First Data: Taxes, Weather Slow Consumer Spending in February (March 12, 2013)
March 12, 2013
Higher payroll taxes, federal tax refund delays, high gasoline prices and inclement weather that spanned much of the United States dampened consumer spending last month, according to the latest SpendTrend data released by First Data Corp., an Atlanta-based payments processor.
Dollar volume growth slowed to 4.6 percent year-over-year compared to January’s growth of 6.2 percent, according to SpendTrend, which tracks same-store consumer spending by credit, signature debit, PIN debit, EBT, closed-loop prepaid cards and checks at U.S. merchant locations. Dollar volume for closed-loop prepaid spending grew 3.2 percent year over year, while signature debit and PIN debit grew 2 percent and 1.3 percent, respectively.

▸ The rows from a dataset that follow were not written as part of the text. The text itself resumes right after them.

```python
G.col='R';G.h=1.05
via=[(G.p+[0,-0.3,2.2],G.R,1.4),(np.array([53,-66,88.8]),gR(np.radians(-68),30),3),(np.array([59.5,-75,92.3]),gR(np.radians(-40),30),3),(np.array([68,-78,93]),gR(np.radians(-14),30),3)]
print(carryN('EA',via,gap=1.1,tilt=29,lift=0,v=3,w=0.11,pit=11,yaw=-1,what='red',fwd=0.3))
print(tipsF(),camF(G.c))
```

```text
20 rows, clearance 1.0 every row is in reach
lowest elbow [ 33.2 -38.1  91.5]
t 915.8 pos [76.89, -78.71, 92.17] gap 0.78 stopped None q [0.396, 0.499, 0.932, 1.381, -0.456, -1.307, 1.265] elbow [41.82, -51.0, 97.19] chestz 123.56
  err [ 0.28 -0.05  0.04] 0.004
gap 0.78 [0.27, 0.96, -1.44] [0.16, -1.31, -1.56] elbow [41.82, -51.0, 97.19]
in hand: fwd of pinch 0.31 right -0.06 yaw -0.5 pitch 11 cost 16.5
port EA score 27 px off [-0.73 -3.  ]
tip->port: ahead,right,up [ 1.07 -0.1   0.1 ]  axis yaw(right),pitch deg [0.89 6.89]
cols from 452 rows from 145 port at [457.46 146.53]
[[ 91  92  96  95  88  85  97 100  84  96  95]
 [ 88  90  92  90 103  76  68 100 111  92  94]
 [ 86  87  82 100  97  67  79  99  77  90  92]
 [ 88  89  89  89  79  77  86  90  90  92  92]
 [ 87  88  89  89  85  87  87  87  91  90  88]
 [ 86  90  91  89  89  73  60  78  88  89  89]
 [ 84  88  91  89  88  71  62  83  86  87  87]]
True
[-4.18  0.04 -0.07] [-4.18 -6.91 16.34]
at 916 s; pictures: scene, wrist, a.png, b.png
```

“The fact that the personal savings rate significantly declined in January and consumers shifted more spending onto credit cards could be a sign that consumers may be overstretched,” said Rikard Bandebo, First Data vice president and economist. Dollar volume for credit card spending grew 7.9 percent in February.
However, Bandebo said there are other factors that could positively impact future spending, such as an improving labor market, steadily rising home values and healthy gains in the equity markets, or factors that could hurt spending, such as the federal budget sequestration.